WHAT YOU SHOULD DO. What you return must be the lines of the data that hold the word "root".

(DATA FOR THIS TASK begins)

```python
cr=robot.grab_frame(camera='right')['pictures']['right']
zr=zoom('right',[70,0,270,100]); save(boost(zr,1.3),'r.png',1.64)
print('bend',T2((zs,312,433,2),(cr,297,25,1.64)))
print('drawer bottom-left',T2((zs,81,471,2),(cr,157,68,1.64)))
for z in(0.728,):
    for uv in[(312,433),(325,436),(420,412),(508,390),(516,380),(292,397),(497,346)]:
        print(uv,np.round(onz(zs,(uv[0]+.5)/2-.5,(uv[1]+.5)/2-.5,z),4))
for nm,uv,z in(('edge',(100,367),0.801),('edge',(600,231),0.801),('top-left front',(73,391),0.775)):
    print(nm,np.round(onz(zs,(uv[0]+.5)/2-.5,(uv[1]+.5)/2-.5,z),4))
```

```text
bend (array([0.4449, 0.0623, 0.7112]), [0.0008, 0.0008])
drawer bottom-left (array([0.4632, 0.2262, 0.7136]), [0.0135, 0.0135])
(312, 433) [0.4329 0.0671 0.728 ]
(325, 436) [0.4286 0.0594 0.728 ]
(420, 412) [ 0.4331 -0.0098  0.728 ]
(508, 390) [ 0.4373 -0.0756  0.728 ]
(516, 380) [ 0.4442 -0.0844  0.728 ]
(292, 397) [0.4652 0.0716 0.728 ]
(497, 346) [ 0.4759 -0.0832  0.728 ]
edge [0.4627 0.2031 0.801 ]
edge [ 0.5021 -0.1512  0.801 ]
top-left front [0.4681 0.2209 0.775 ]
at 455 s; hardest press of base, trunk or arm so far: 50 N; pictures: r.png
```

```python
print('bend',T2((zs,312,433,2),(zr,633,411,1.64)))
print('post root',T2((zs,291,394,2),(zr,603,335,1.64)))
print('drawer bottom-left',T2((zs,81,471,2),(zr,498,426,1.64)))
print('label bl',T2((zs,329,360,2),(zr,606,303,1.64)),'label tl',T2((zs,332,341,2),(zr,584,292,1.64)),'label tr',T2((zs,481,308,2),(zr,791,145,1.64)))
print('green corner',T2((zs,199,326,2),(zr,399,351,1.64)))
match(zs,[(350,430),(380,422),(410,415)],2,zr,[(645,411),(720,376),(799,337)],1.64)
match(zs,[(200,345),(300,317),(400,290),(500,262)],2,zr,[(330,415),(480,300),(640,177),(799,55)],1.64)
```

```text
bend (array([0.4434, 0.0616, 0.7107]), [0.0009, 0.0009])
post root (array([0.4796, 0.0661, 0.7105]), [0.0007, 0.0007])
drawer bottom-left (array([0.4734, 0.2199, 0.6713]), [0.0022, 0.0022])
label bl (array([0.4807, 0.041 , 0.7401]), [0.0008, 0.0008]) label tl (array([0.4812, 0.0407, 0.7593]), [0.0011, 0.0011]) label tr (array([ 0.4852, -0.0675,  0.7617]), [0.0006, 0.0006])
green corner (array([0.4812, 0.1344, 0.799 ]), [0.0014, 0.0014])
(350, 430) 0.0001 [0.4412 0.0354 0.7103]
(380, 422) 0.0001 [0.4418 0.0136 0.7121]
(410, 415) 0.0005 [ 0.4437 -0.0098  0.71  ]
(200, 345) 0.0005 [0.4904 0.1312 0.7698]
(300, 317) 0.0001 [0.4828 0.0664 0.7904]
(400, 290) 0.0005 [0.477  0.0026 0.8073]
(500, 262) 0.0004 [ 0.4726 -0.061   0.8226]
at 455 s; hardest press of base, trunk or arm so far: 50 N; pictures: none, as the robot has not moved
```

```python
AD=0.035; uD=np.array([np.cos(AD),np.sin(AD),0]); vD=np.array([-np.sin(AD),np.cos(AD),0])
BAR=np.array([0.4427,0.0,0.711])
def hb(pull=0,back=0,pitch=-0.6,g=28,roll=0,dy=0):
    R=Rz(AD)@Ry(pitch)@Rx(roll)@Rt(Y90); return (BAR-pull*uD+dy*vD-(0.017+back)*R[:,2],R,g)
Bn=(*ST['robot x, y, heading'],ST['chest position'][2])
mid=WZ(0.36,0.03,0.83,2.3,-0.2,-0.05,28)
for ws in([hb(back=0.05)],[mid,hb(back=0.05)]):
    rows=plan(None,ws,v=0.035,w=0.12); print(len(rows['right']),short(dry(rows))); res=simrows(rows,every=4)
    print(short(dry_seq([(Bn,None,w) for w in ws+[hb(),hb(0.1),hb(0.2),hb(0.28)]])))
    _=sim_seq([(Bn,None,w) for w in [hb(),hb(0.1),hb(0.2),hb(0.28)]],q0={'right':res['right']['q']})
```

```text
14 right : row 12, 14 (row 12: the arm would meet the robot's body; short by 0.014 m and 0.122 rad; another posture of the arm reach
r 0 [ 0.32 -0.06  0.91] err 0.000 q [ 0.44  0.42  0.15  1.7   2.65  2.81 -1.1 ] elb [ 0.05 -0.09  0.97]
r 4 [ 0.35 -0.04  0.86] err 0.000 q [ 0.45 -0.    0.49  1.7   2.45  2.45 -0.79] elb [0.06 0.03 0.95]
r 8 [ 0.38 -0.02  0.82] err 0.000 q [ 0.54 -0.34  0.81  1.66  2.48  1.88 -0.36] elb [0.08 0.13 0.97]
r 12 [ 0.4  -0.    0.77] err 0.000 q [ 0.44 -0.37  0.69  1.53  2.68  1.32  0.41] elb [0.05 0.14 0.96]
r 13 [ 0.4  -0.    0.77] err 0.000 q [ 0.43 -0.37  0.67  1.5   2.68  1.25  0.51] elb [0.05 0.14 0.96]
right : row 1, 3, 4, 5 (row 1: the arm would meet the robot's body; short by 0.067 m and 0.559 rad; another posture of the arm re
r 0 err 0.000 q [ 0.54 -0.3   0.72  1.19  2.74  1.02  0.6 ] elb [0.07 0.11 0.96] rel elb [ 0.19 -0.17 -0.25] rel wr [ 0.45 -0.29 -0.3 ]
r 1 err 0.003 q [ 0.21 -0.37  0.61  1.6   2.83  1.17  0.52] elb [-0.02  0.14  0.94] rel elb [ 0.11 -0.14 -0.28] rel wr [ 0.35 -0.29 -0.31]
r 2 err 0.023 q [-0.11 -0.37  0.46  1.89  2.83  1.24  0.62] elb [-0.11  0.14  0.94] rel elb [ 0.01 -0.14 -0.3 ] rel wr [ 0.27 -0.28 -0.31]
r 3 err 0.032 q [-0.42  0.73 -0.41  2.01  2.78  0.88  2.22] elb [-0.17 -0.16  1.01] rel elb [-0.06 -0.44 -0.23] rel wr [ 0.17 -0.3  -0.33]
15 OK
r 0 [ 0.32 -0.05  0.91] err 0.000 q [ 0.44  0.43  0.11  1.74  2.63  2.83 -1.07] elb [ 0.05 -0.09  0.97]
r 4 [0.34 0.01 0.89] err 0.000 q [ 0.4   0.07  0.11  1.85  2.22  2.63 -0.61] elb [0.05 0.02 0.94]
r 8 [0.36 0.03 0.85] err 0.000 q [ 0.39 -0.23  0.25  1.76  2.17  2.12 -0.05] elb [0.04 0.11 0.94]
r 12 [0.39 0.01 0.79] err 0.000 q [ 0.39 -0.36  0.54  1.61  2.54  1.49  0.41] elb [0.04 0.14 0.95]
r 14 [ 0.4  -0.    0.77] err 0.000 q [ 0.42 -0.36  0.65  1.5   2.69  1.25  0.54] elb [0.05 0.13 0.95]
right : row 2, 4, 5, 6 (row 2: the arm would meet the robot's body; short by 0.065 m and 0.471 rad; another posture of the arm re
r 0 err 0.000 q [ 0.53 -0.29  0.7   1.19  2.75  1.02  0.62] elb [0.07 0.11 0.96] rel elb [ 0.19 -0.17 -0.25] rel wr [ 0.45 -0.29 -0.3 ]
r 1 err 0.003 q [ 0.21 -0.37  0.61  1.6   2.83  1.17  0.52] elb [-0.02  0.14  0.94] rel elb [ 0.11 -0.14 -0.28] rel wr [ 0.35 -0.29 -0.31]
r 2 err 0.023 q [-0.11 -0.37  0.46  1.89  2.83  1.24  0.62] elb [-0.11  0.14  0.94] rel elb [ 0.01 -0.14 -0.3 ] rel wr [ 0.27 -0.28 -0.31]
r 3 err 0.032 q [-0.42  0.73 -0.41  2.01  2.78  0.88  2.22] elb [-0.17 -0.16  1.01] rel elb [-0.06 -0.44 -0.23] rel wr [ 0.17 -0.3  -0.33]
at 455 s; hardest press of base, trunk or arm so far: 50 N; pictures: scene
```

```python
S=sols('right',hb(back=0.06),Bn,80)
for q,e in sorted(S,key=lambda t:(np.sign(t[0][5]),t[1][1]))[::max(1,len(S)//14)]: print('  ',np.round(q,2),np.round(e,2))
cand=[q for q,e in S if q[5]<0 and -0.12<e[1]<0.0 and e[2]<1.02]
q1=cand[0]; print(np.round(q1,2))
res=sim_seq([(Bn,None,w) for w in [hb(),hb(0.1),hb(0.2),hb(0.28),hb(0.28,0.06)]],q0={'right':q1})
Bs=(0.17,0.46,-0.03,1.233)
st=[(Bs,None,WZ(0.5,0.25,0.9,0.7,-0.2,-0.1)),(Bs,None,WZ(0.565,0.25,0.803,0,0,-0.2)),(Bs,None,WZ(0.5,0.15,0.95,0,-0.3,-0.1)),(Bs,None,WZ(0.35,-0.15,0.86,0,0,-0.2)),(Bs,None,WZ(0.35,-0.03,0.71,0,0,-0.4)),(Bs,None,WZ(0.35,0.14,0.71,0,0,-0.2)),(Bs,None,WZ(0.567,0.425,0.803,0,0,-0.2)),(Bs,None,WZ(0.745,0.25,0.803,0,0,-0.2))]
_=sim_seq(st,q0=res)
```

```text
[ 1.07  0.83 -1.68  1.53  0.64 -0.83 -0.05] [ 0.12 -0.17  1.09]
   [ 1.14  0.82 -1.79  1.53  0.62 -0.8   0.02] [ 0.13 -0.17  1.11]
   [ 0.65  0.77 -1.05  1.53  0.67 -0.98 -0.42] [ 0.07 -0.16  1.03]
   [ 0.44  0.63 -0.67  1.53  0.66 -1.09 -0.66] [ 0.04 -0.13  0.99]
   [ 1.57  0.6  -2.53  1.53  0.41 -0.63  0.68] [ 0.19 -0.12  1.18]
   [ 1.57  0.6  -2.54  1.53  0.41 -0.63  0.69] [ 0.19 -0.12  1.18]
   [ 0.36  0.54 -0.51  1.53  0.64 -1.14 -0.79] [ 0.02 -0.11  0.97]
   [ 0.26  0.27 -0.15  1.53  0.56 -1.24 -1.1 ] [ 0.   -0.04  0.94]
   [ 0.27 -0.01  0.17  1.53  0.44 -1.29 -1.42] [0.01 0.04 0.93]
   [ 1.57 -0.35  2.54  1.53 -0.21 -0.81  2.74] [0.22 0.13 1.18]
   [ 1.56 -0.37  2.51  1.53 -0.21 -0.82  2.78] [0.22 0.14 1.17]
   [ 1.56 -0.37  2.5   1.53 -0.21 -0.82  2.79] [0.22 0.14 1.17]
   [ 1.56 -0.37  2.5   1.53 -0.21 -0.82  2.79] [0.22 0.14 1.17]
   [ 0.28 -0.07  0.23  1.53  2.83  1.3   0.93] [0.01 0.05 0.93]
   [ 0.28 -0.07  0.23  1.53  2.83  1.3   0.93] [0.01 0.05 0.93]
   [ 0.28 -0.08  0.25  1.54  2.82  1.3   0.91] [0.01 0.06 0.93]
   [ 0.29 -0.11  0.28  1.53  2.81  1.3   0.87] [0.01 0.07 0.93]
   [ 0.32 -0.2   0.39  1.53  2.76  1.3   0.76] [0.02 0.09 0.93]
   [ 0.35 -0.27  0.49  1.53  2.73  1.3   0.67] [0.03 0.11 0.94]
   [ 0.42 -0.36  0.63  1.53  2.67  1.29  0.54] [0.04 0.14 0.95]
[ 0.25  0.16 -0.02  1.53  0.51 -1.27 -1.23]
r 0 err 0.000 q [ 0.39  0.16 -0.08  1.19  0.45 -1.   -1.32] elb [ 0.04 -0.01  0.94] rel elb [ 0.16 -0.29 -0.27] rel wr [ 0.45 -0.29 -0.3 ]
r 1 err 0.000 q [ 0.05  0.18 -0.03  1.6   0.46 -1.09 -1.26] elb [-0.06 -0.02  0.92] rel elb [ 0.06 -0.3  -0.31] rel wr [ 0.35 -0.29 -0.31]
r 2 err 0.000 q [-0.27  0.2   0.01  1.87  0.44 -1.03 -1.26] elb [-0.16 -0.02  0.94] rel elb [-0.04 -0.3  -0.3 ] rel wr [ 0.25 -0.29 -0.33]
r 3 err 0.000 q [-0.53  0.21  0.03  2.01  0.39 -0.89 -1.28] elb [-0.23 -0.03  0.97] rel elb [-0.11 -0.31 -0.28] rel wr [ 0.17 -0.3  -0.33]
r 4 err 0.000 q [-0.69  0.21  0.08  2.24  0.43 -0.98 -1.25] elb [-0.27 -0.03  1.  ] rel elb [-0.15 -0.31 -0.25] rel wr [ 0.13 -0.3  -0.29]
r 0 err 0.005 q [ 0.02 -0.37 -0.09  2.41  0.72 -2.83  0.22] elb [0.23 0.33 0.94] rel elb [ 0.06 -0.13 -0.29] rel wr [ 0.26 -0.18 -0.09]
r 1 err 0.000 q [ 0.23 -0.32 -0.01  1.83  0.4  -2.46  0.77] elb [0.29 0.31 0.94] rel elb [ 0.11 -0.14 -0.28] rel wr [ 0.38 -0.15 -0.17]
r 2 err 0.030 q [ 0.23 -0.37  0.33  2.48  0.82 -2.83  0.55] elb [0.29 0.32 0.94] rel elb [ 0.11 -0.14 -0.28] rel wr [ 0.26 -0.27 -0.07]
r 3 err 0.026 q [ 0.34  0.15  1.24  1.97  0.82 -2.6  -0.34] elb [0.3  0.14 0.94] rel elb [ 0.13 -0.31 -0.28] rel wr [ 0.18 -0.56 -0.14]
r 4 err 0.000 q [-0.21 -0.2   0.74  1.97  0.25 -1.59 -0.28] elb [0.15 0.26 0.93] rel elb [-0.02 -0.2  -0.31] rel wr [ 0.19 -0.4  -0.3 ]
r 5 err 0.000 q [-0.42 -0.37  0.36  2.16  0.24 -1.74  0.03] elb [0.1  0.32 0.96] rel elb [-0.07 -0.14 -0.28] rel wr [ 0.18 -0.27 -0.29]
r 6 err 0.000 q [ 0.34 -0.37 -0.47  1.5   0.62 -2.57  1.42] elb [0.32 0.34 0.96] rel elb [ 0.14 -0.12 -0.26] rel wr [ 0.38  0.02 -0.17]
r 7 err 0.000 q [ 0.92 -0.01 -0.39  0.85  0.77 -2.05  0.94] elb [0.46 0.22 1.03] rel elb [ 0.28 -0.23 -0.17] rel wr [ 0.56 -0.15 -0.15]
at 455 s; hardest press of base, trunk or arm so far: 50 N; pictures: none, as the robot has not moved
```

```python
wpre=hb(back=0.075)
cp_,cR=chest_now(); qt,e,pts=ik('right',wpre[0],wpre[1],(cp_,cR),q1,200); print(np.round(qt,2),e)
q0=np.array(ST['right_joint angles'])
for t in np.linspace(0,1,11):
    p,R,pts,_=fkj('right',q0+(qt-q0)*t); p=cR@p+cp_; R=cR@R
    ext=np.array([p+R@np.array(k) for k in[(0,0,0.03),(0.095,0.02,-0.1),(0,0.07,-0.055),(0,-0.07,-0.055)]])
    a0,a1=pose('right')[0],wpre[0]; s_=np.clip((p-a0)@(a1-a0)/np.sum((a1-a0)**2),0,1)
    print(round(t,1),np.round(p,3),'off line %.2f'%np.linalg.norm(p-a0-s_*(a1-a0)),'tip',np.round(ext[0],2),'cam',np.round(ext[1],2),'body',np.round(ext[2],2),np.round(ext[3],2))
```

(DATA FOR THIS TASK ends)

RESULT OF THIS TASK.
print('post root',T2((zs,291,394,2),(zr,603,335,1.64)))
post root (array([0.4796, 0.0661, 0.7105]), [0.0007, 0.0007])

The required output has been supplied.